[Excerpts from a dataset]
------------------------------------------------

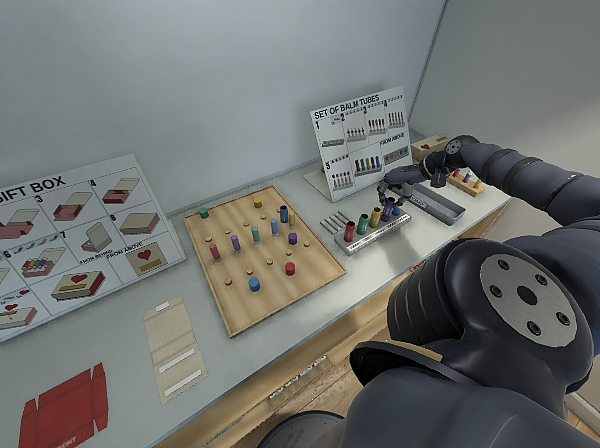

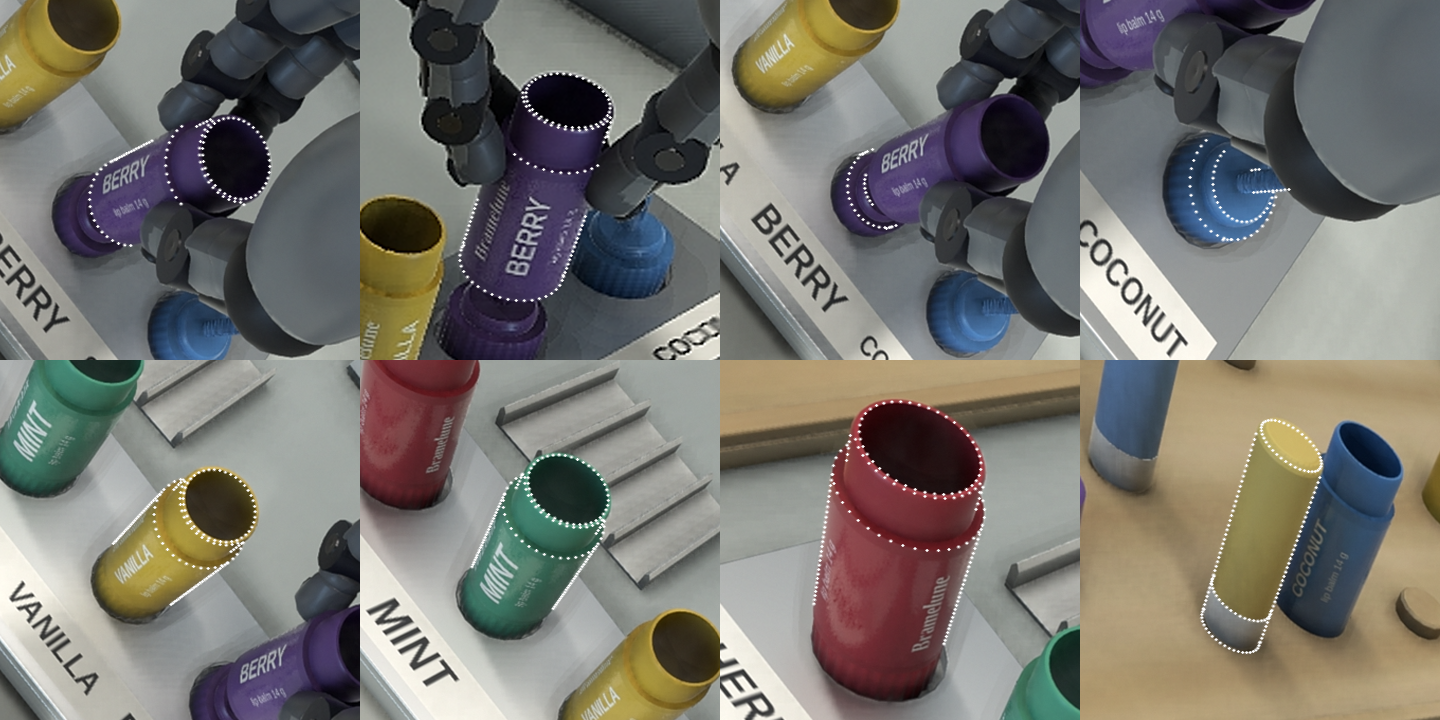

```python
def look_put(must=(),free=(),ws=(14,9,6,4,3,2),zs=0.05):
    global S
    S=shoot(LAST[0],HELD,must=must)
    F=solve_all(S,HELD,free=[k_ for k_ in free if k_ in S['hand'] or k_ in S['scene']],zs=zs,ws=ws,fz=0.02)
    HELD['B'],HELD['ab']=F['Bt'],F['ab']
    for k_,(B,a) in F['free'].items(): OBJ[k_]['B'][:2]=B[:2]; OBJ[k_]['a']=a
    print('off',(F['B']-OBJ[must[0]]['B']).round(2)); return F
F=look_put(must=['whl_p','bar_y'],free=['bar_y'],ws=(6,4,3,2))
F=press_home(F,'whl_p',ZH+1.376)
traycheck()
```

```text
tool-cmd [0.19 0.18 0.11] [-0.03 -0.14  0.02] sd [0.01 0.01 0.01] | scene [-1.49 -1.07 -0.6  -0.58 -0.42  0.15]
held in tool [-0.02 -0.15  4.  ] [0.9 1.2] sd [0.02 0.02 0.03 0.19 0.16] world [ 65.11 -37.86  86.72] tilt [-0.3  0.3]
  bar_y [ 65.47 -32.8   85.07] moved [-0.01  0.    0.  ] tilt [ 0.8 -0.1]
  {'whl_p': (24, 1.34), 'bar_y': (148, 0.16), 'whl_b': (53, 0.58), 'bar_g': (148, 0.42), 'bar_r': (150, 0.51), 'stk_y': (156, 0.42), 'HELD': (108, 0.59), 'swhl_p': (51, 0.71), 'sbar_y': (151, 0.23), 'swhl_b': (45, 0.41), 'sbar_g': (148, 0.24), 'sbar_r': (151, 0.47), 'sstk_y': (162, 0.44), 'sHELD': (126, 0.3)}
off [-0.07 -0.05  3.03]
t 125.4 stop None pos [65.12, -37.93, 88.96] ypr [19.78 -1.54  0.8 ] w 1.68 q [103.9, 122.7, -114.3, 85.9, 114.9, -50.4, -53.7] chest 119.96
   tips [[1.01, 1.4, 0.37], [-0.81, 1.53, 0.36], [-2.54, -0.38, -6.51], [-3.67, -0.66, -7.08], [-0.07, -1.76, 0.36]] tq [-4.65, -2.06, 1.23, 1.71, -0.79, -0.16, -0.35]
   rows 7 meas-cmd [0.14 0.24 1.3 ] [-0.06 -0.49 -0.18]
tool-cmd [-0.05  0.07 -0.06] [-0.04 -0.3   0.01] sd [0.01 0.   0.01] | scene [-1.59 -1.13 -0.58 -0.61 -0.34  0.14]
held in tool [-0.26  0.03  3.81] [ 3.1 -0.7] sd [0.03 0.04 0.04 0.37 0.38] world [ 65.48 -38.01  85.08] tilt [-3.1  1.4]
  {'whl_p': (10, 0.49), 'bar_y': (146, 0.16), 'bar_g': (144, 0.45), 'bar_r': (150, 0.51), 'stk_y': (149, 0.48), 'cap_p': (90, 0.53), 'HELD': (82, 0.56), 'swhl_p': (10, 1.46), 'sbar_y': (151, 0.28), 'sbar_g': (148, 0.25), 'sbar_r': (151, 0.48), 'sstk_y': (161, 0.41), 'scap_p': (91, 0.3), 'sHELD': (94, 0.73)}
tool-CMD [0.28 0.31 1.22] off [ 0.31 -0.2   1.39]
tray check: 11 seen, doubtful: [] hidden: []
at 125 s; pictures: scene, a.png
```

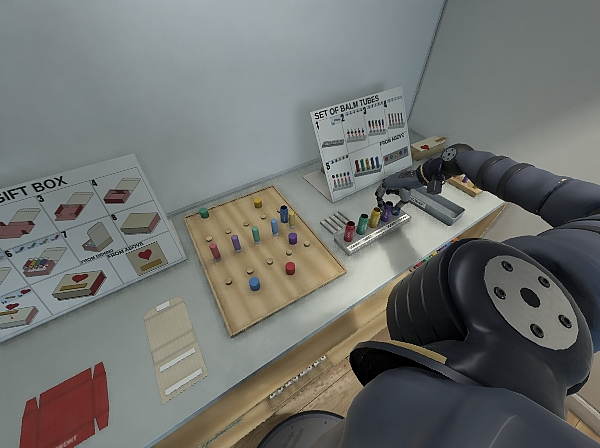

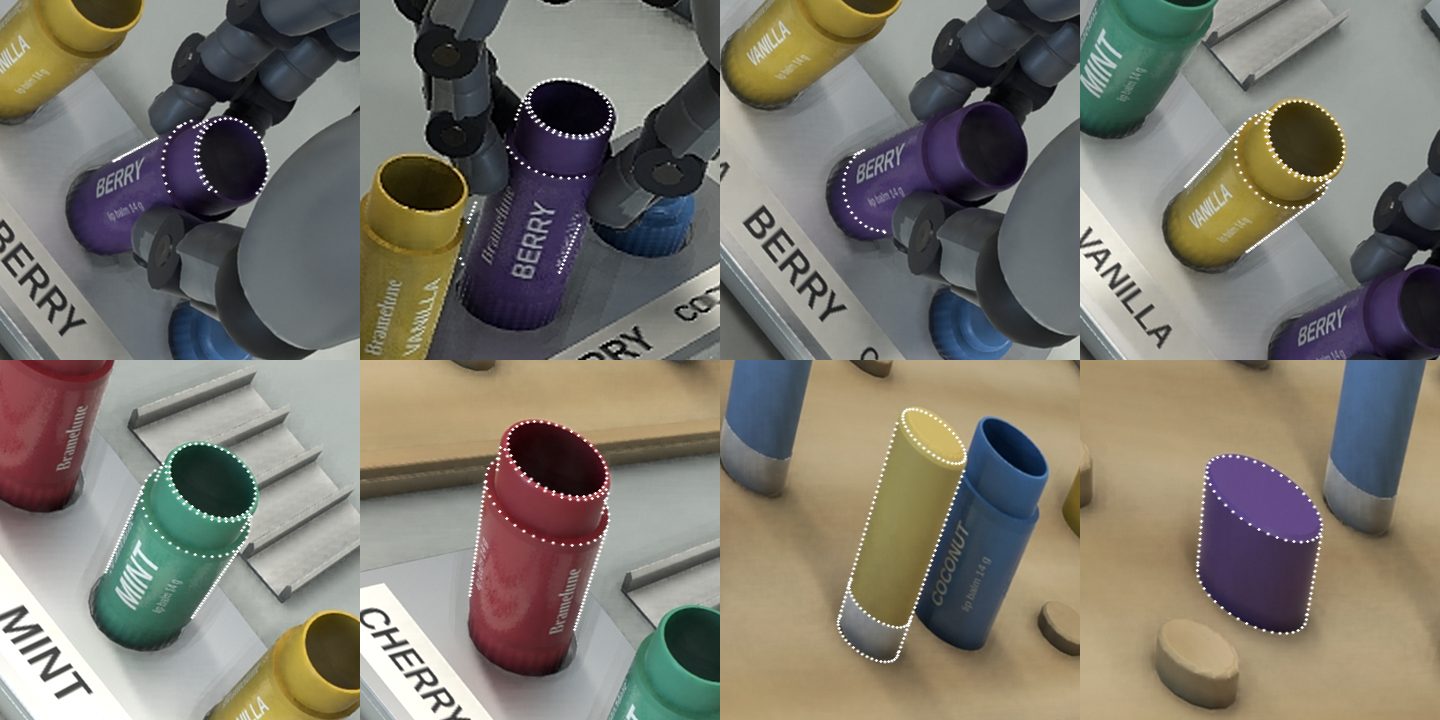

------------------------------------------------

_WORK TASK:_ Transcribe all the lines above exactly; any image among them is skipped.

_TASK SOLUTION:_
```python
def look_put(must=(),free=(),ws=(14,9,6,4,3,2),zs=0.05):
    global S
    S=shoot(LAST[0],HELD,must=must)
    F=solve_all(S,HELD,free=[k_ for k_ in free if k_ in S['hand'] or k_ in S['scene']],zs=zs,ws=ws,fz=0.02)
    HELD['B'],HELD['ab']=F['Bt'],F['ab']
    for k_,(B,a) in F['free'].items(): OBJ[k_]['B'][:2]=B[:2]; OBJ[k_]['a']=a
    print('off',(F['B']-OBJ[must[0]]['B']).round(2)); return F
F=look_put(must=['whl_p','bar_y'],free=['bar_y'],ws=(6,4,3,2))
F=press_home(F,'whl_p',ZH+1.376)
traycheck()
```

```text
tool-cmd [0.19 0.18 0.11] [-0.03 -0.14  0.02] sd [0.01 0.01 0.01] | scene [-1.49 -1.07 -0.6  -0.58 -0.42  0.15]
held in tool [-0.02 -0.15  4.  ] [0.9 1.2] sd [0.02 0.02 0.03 0.19 0.16] world [ 65.11 -37.86  86.72] tilt [-0.3  0.3]
  bar_y [ 65.47 -32.8   85.07] moved [-0.01  0.    0.  ] tilt [ 0.8 -0.1]
  {'whl_p': (24, 1.34), 'bar_y': (148, 0.16), 'whl_b': (53, 0.58), 'bar_g': (148, 0.42), 'bar_r': (150, 0.51), 'stk_y': (156, 0.42), 'HELD': (108, 0.59), 'swhl_p': (51, 0.71), 'sbar_y': (151, 0.23), 'swhl_b': (45, 0.41), 'sbar_g': (148, 0.24), 'sbar_r': (151, 0.47), 'sstk_y': (162, 0.44), 'sHELD': (126, 0.3)}
off [-0.07 -0.05  3.03]
t 125.4 stop None pos [65.12, -37.93, 88.96] ypr [19.78 -1.54  0.8 ] w 1.68 q [103.9, 122.7, -114.3, 85.9, 114.9, -50.4, -53.7] chest 119.96
   tips [[1.01, 1.4, 0.37], [-0.81, 1.53, 0.36], [-2.54, -0.38, -6.51], [-3.67, -0.66, -7.08], [-0.07, -1.76, 0.36]] tq [-4.65, -2.06, 1.23, 1.71, -0.79, -0.16, -0.35]
   rows 7 meas-cmd [0.14 0.24 1.3 ] [-0.06 -0.49 -0.18]
tool-cmd [-0.05  0.07 -0.06] [-0.04 -0.3   0.01] sd [0.01 0.   0.01] | scene [-1.59 -1.13 -0.58 -0.61 -0.34  0.14]
held in tool [-0.26  0.03  3.81] [ 3.1 -0.7] sd [0.03 0.04 0.04 0.37 0.38] world [ 65.48 -38.01  85.08] tilt [-3.1  1.4]
  {'whl_p': (10, 0.49), 'bar_y': (146, 0.16), 'bar_g': (144, 0.45), 'bar_r': (150, 0.51), 'stk_y': (149, 0.48), 'cap_p': (90, 0.53), 'HELD': (82, 0.56), 'swhl_p': (10, 1.46), 'sbar_y': (151, 0.28), 'sbar_g': (148, 0.25), 'sbar_r': (151, 0.48), 'sstk_y': (161, 0.41), 'scap_p': (91, 0.3), 'sHELD': (94, 0.73)}
tool-CMD [0.28 0.31 1.22] off [ 0.31 -0.2   1.39]
tray check: 11 seen, doubtful: [] hidden: []
at 125 s; pictures: scene, a.png
```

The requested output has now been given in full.